Astell & Kern A&ultima SP2000T

I don’t care what it is, if it costs £2,000 I want it in a wooden presentation box. Or, because I’m writing for Hi-Fi+ (which knows a pricey product when it sees one), I should really say “if it’s smaller than a paperback book and it costs £2,000, then I want it in a wooden presentation box’.

Astell & Kern, of course, is no stranger to the ‘small but pricey’ area of electronics. As the ‘anglicised for nervous Westerners’ arm of South Korea’s iRiver brand, Astell & Kern has been delivering increasingly expensive, increasingly extravagantly specified media players since 2013. And while the A&ultima SP2000T (don’t ask me – it’s a fool who looks for logic in Astell & Kern’s model-naming choices) isn’t the company’s most expensive portable music player (that honour currently belongs to the £3,399 SP2000 – see model-naming comment above), at a fraction under two grand it’s nevertheless pricey.

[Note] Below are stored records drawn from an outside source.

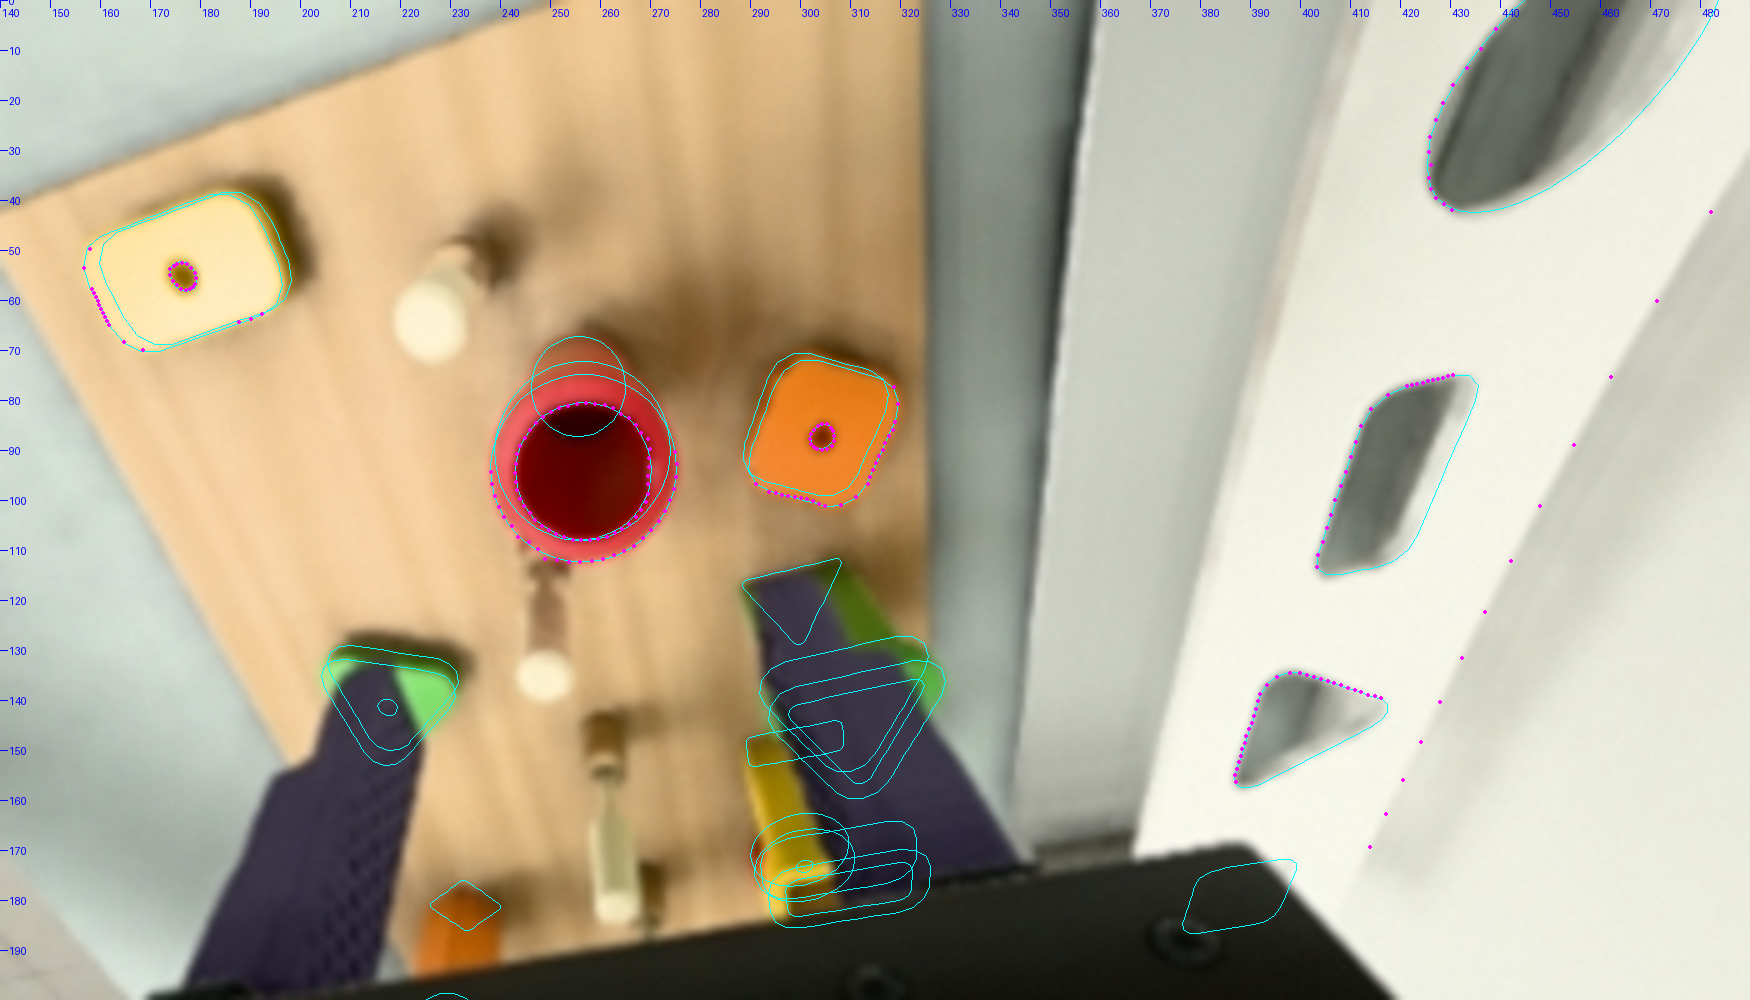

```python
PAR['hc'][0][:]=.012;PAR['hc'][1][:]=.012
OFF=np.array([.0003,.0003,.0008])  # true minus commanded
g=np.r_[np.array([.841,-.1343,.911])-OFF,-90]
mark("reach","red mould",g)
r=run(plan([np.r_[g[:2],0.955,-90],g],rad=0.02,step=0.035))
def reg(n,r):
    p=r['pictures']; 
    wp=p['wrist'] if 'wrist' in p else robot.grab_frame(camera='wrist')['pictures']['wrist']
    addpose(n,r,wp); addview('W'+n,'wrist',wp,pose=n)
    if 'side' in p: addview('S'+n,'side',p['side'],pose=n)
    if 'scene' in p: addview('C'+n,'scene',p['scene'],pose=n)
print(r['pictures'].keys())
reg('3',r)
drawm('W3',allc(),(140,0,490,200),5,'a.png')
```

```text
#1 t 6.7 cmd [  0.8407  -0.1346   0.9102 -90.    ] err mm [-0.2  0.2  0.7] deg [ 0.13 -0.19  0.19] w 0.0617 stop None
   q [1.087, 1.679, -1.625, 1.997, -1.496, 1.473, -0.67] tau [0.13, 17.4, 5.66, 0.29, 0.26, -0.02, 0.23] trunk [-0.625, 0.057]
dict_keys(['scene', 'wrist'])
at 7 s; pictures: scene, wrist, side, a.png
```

Mind you, if it’s ‘extravagantly specified’ you want, you’ve come to the right place. The SP2000T may be on the chunky side (141 × 78 × 18mm, hwd), but when you consider the sheer amount of ‘stuff’ that’s involved here it’s slightly surprising it’s not the size of a backpack.

Attention-grabbing

The most attention-grabbing feature here is almost certainly the Tr‑Amp system. As well as Astell & Kern’s more usual op-amp amplification, the SP2000T is also fitted with dual-triode KORG Nutube 6P1 amplification – because nothing says ‘high-resolution digital modernity’ like a valve amp, right? And by way of an encore, it’s possible to select ‘Hybrid Amp’ mode – which seeks to combine the ‘clarity and dynamism’ of the OP amp with the ‘uniquely warm and musical’ anode grid filament tube amp sound. And in the SP2000T’s (necessarily lengthy) ‘settings’ menus, there are five degrees of, um, hybridness – so in grand total the Astell & Kern has seven individual emphases where amplification is concerned. A fabulous prize (subject to non-availability) to the first reader who gets in touch with a credible reason why this isn’t enough.

 

Astell & Kern A&ultima SP2000T Portable music player, Astell & Kern A&ultima SP2000T

Before your digital audio signal gets anywhere near your own personal amplification choices, it gets a thorough seeing-to from the SP2000T’s four (count ‘em!) ESS Sabre ES9068AS DACs. Deploying two DACs per channel (especially 32bit/DSD512-capable DACs such as these) in an effort to achieve the most detailed and balanced sound possible is a bold move, and one that’s to be applauded. And at the business end, the SP2000T features three headphone outputs: balanced 2.5mm and 4.4mm sockets, plus a 3.5mm unbalanced alternative.

In light of this thoroughgoing headline specification, it probably won’t come as all that much of a surprise to find the SP2000T’s engineering is equally purposeful in every other respect. Wireless connectivity, for example, is achievable via dual-band wi-fi or Bluetooth 5.0 with compatibility with SBC, AAC, aptX-HD and LDAC codecs. All popular file types (and quite a lot of unpopular ones too) are catered for, including FLAC, WAV, DSF and MQA. Life from the 4200mAh Li‑Polymer battery is around nine hours (as long as you haven’t ticked all the most esoteric options where file-type, wireless connection and what-have-you goes) and it can be charged from flat to full in around three hours. The capacitive display is a big five inches and a crisp 1920 × 1080 Full HD resolution.

On and on…

We could go on, but there seems no need to (further) labour this particular point. The Astell & Kern A&ultima SP2000T is a lavishly specified portable music player.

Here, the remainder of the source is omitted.